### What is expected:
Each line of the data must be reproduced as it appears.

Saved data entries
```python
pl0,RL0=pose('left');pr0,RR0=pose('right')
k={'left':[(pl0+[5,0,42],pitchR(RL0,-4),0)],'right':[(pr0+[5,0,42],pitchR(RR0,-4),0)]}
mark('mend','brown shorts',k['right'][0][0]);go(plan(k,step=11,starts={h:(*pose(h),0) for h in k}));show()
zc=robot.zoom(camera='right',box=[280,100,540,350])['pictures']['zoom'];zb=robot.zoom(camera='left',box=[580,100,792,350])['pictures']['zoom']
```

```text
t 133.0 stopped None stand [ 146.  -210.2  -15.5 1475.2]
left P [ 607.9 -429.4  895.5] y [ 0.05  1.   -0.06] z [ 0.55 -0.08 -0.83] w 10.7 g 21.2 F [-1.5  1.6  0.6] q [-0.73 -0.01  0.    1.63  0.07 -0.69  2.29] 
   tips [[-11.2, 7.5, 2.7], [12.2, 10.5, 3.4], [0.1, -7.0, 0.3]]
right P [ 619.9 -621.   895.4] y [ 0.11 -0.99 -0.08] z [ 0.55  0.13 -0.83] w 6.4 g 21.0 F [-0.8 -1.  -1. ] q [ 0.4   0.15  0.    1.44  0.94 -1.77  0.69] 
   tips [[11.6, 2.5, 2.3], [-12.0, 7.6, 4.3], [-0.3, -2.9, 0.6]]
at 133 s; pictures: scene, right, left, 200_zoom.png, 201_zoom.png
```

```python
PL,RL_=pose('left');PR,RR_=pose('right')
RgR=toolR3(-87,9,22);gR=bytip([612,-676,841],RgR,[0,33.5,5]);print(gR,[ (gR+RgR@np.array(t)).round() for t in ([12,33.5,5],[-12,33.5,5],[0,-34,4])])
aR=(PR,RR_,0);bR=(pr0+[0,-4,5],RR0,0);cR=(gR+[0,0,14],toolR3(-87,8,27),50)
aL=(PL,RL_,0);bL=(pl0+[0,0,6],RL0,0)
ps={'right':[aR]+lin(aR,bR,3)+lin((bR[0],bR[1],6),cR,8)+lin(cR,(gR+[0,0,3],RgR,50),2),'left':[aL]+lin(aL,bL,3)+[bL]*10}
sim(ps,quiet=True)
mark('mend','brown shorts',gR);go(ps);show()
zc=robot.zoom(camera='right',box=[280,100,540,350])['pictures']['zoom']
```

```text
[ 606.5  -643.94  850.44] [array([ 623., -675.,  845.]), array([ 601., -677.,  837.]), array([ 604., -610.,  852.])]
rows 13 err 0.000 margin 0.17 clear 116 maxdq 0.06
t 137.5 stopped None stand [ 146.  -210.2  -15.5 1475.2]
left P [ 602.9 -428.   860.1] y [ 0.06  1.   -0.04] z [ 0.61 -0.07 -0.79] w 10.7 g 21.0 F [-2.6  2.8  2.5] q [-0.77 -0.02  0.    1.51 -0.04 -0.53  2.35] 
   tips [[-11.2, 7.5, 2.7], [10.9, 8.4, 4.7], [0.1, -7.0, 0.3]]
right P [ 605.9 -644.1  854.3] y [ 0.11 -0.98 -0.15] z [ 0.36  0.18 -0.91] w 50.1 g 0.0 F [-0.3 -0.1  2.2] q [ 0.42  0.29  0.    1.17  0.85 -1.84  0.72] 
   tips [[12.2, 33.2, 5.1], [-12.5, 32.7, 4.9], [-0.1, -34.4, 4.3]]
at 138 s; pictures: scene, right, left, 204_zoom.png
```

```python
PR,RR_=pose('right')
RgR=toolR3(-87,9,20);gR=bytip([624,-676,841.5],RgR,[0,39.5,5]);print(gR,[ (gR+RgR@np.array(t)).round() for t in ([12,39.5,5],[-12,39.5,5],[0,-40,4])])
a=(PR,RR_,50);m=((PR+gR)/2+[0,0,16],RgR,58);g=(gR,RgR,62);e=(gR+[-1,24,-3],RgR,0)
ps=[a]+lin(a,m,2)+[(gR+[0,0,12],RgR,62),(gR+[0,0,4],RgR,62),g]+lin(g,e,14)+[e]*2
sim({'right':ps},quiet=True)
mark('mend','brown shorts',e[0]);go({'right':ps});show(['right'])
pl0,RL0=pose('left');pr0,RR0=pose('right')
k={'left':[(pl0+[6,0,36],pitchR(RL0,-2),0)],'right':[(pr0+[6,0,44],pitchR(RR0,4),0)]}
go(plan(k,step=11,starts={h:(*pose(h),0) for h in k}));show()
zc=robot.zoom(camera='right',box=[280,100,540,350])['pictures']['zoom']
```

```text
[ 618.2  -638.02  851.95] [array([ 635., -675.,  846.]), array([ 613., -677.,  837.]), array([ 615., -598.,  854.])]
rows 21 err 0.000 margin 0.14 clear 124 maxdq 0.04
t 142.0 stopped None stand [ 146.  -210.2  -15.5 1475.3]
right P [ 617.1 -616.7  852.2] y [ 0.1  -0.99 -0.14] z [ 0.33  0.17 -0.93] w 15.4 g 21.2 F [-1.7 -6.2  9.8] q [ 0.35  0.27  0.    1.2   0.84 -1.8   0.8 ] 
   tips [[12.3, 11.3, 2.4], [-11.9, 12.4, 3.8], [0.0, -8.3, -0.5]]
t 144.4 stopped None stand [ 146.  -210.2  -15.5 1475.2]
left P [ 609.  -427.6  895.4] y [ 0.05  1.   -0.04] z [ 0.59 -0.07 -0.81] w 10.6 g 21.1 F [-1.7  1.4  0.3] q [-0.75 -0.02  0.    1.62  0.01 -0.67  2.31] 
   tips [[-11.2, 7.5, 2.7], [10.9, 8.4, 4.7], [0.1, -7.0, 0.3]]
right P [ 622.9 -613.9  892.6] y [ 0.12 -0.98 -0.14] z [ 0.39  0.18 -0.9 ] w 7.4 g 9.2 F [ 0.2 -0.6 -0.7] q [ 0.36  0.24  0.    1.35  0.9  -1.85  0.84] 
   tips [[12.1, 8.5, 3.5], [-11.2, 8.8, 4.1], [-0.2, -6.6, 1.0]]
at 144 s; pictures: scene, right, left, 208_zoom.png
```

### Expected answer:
```python
pl0,RL0=pose('left');pr0,RR0=pose('right')
k={'left':[(pl0+[5,0,42],pitchR(RL0,-4),0)],'right':[(pr0+[5,0,42],pitchR(RR0,-4),0)]}
mark('mend','brown shorts',k['right'][0][0]);go(plan(k,step=11,starts={h:(*pose(h),0) for h in k}));show()
zc=robot.zoom(camera='right',box=[280,100,540,350])['pictures']['zoom'];zb=robot.zoom(camera='left',box=[580,100,792,350])['pictures']['zoom']
```

```text
t 133.0 stopped None stand [ 146.  -210.2  -15.5 1475.2]
left P [ 607.9 -429.4  895.5] y [ 0.05  1.   -0.06] z [ 0.55 -0.08 -0.83] w 10.7 g 21.2 F [-1.5  1.6  0.6] q [-0.73 -0.01  0.    1.63  0.07 -0.69  2.29] 
   tips [[-11.2, 7.5, 2.7], [12.2, 10.5, 3.4], [0.1, -7.0, 0.3]]
right P [ 619.9 -621.   895.4] y [ 0.11 -0.99 -0.08] z [ 0.55  0.13 -0.83] w 6.4 g 21.0 F [-0.8 -1.  -1. ] q [ 0.4   0.15  0.    1.44  0.94 -1.77  0.69] 
   tips [[11.6, 2.5, 2.3], [-12.0, 7.6, 4.3], [-0.3, -2.9, 0.6]]
at 133 s; pictures: scene, right, left, 200_zoom.png, 201_zoom.png
```

```python
PL,RL_=pose('left');PR,RR_=pose('right')
RgR=toolR3(-87,9,22);gR=bytip([612,-676,841],RgR,[0,33.5,5]);print(gR,[ (gR+RgR@np.array(t)).round() for t in ([12,33.5,5],[-12,33.5,5],[0,-34,4])])
aR=(PR,RR_,0);bR=(pr0+[0,-4,5],RR0,0);cR=(gR+[0,0,14],toolR3(-87,8,27),50)
aL=(PL,RL_,0);bL=(pl0+[0,0,6],RL0,0)
ps={'right':[aR]+lin(aR,bR,3)+lin((bR[0],bR[1],6),cR,8)+lin(cR,(gR+[0,0,3],RgR,50),2),'left':[aL]+lin(aL,bL,3)+[bL]*10}
sim(ps,quiet=True)
mark('mend','brown shorts',gR);go(ps);show()
zc=robot.zoom(camera='right',box=[280,100,540,350])['pictures']['zoom']
```

```text
[ 606.5  -643.94  850.44] [array([ 623., -675.,  845.]), array([ 601., -677.,  837.]), array([ 604., -610.,  852.])]
rows 13 err 0.000 margin 0.17 clear 116 maxdq 0.06
t 137.5 stopped None stand [ 146.  -210.2  -15.5 1475.2]
left P [ 602.9 -428.   860.1] y [ 0.06  1.   -0.04] z [ 0.61 -0.07 -0.79] w 10.7 g 21.0 F [-2.6  2.8  2.5] q [-0.77 -0.02  0.    1.51 -0.04 -0.53  2.35] 
   tips [[-11.2, 7.5, 2.7], [10.9, 8.4, 4.7], [0.1, -7.0, 0.3]]
right P [ 605.9 -644.1  854.3] y [ 0.11 -0.98 -0.15] z [ 0.36  0.18 -0.91] w 50.1 g 0.0 F [-0.3 -0.1  2.2] q [ 0.42  0.29  0.    1.17  0.85 -1.84  0.72] 
   tips [[12.2, 33.2, 5.1], [-12.5, 32.7, 4.9], [-0.1, -34.4, 4.3]]
at 138 s; pictures: scene, right, left, 204_zoom.png
```

```python
PR,RR_=pose('right')
RgR=toolR3(-87,9,20);gR=bytip([624,-676,841.5],RgR,[0,39.5,5]);print(gR,[ (gR+RgR@np.array(t)).round() for t in ([12,39.5,5],[-12,39.5,5],[0,-40,4])])
a=(PR,RR_,50);m=((PR+gR)/2+[0,0,16],RgR,58);g=(gR,RgR,62);e=(gR+[-1,24,-3],RgR,0)
ps=[a]+lin(a,m,2)+[(gR+[0,0,12],RgR,62),(gR+[0,0,4],RgR,62),g]+lin(g,e,14)+[e]*2
sim({'right':ps},quiet=True)
mark('mend','brown shorts',e[0]);go({'right':ps});show(['right'])
pl0,RL0=pose('left');pr0,RR0=pose('right')
k={'left':[(pl0+[6,0,36],pitchR(RL0,-2),0)],'right':[(pr0+[6,0,44],pitchR(RR0,4),0)]}
go(plan(k,step=11,starts={h:(*pose(h),0) for h in k}));show()
zc=robot.zoom(camera='right',box=[280,100,540,350])['pictures']['zoom']
```

```text
[ 618.2  -638.02  851.95] [array([ 635., -675.,  846.]), array([ 613., -677.,  837.]), array([ 615., -598.,  854.])]
rows 21 err 0.000 margin 0.14 clear 124 maxdq 0.04
t 142.0 stopped None stand [ 146.  -210.2  -15.5 1475.3]
right P [ 617.1 -616.7  852.2] y [ 0.1  -0.99 -0.14] z [ 0.33  0.17 -0.93] w 15.4 g 21.2 F [-1.7 -6.2  9.8] q [ 0.35  0.27  0.    1.2   0.84 -1.8   0.8 ] 
   tips [[12.3, 11.3, 2.4], [-11.9, 12.4, 3.8], [0.0, -8.3, -0.5]]
t 144.4 stopped None stand [ 146.  -210.2  -15.5 1475.2]
left P [ 609.  -427.6  895.4] y [ 0.05  1.   -0.04] z [ 0.59 -0.07 -0.81] w 10.6 g 21.1 F [-1.7  1.4  0.3] q [-0.75 -0.02  0.    1.62  0.01 -0.67  2.31] 
   tips [[-11.2, 7.5, 2.7], [10.9, 8.4, 4.7], [0.1, -7.0, 0.3]]
right P [ 622.9 -613.9  892.6] y [ 0.12 -0.98 -0.14] z [ 0.39  0.18 -0.9 ] w 7.4 g 9.2 F [ 0.2 -0.6 -0.7] q [ 0.36  0.24  0.    1.35  0.9  -1.85  0.84] 
   tips [[12.1, 8.5, 3.5], [-11.2, 8.8, 4.1], [-0.2, -6.6, 1.0]]
at 144 s; pictures: scene, right, left, 208_zoom.png
```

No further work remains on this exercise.